Wealth manager WH Ireland has revealed administrative savings of £7.6m as the company sets its sights on "delivering profitability consistently".
In its annual results out today (July 9) WH Ireland announced a 23 per cent drop in its administrative expenses, down from £33.4m to £25.8m in March, as the firm retired its two legacy platforms and moved to a more "cost-effective" trading platform.
It came as the wealth manager said it had slashed its pre-tax loss for the year ended March by 69 per cent - dropping to £3.2m for the financial year, from £10.2m the previous year.
The company also told FTAdviser savings had been made by office closures and a reduction in staff, with headcount dropping by 7 per cent in June to 148 people - compared with 159 in the same month last year.
The wealth manager said the majority of reductions in headcount had been achieved by "natural means" including not replacing leavers and had "not impacted morale".

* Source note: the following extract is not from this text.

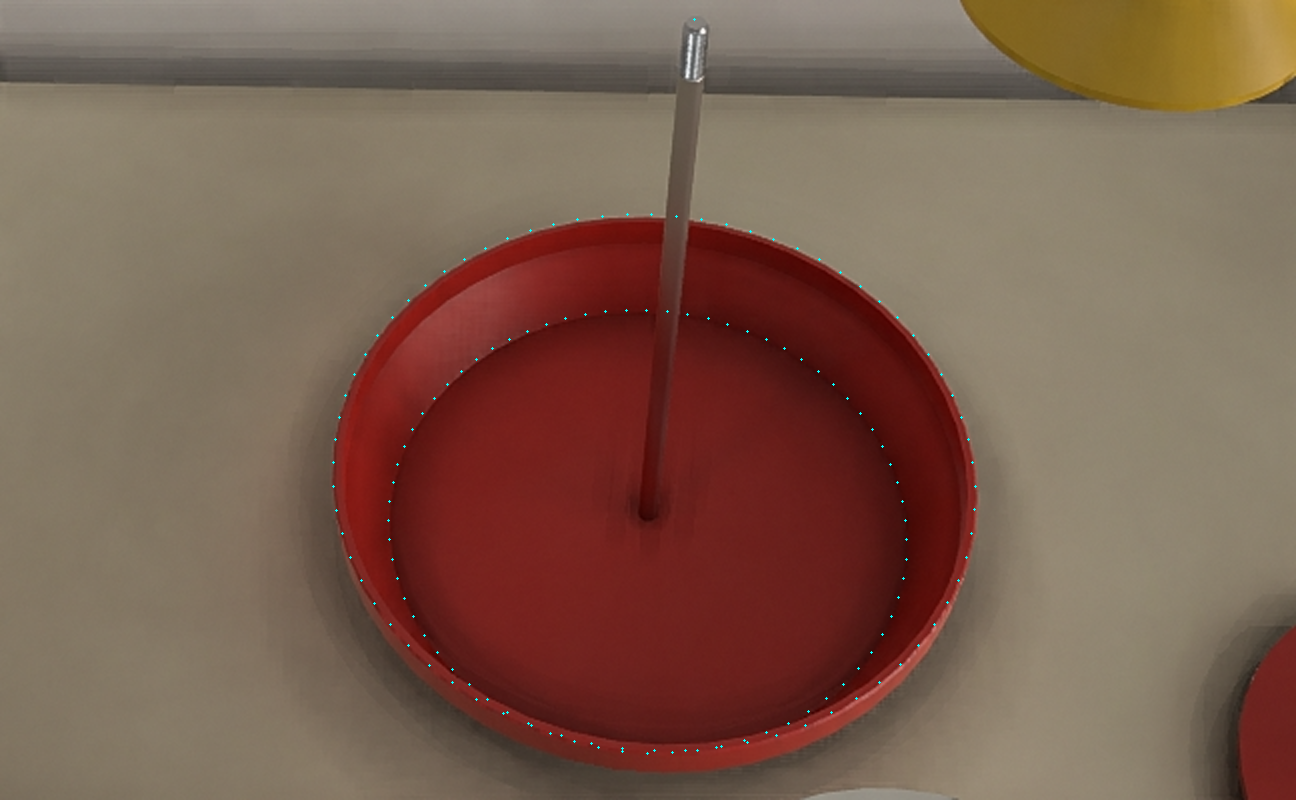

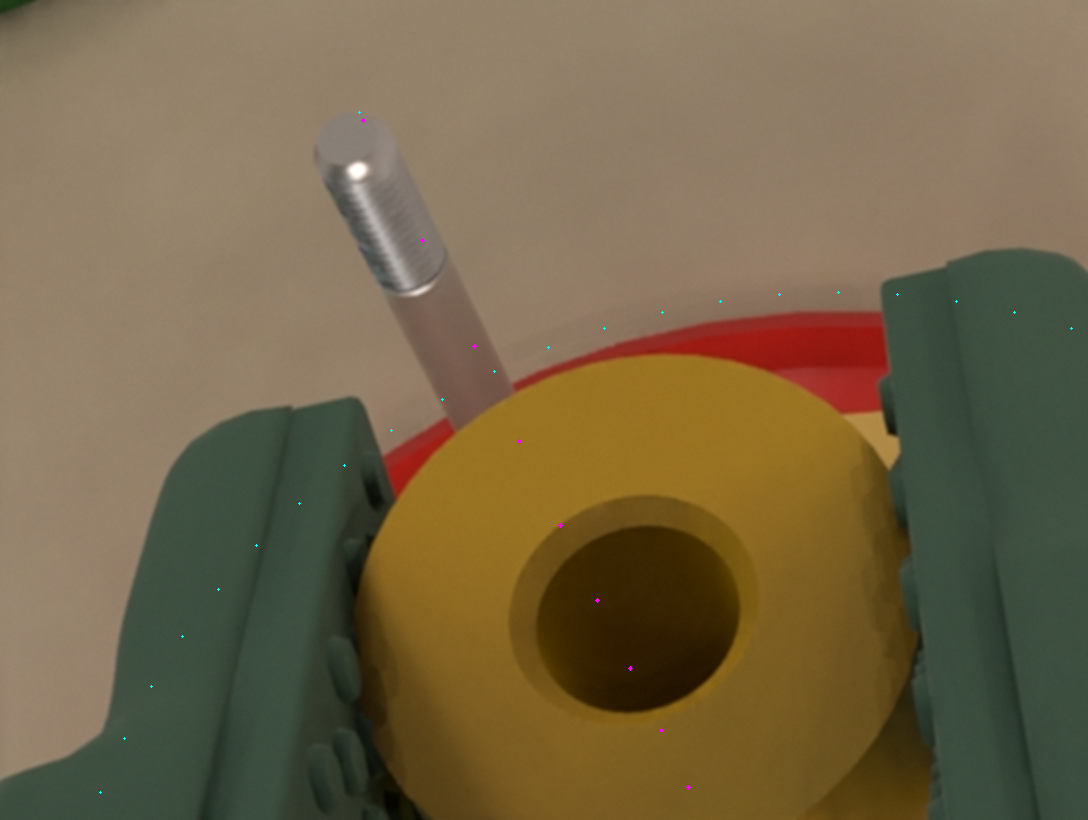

Phillip Wale, chief executive sat WH Ireland, said the company had seen "significant improvement" in operational performance which had led to its first quarterly profit in the new financial year.
Mr Wale said "Our continued strong focus on cost management has led to a further reduction in the run rate of administration expenses to a level where we can deliver profitability consistently.
"We also now have a platform that is better able to provide the quality of service that will differentiate us in the future and which has shown it is sufficiently robust to successfully navigate challenges as significant as Covid-19.
"The turnaround plan for WH Ireland is on track and I look forward with cautious optimism to executing the next stages of that plan in the coming year."
The company predicted a group profit of £200,000 for the first quarter of the 2020 financial year, the first profitable quarter for a "number of years".
Last month WH Ireland announced it was selling its Isle of Man business to Ravenscroft Holdings as it looked to "streamline" its operations into a smaller number of locations.
The deal followed a profit warning earlier this year in which the firm predicted a £2.2m loss for the year to March as a result of the coronavirus crisis.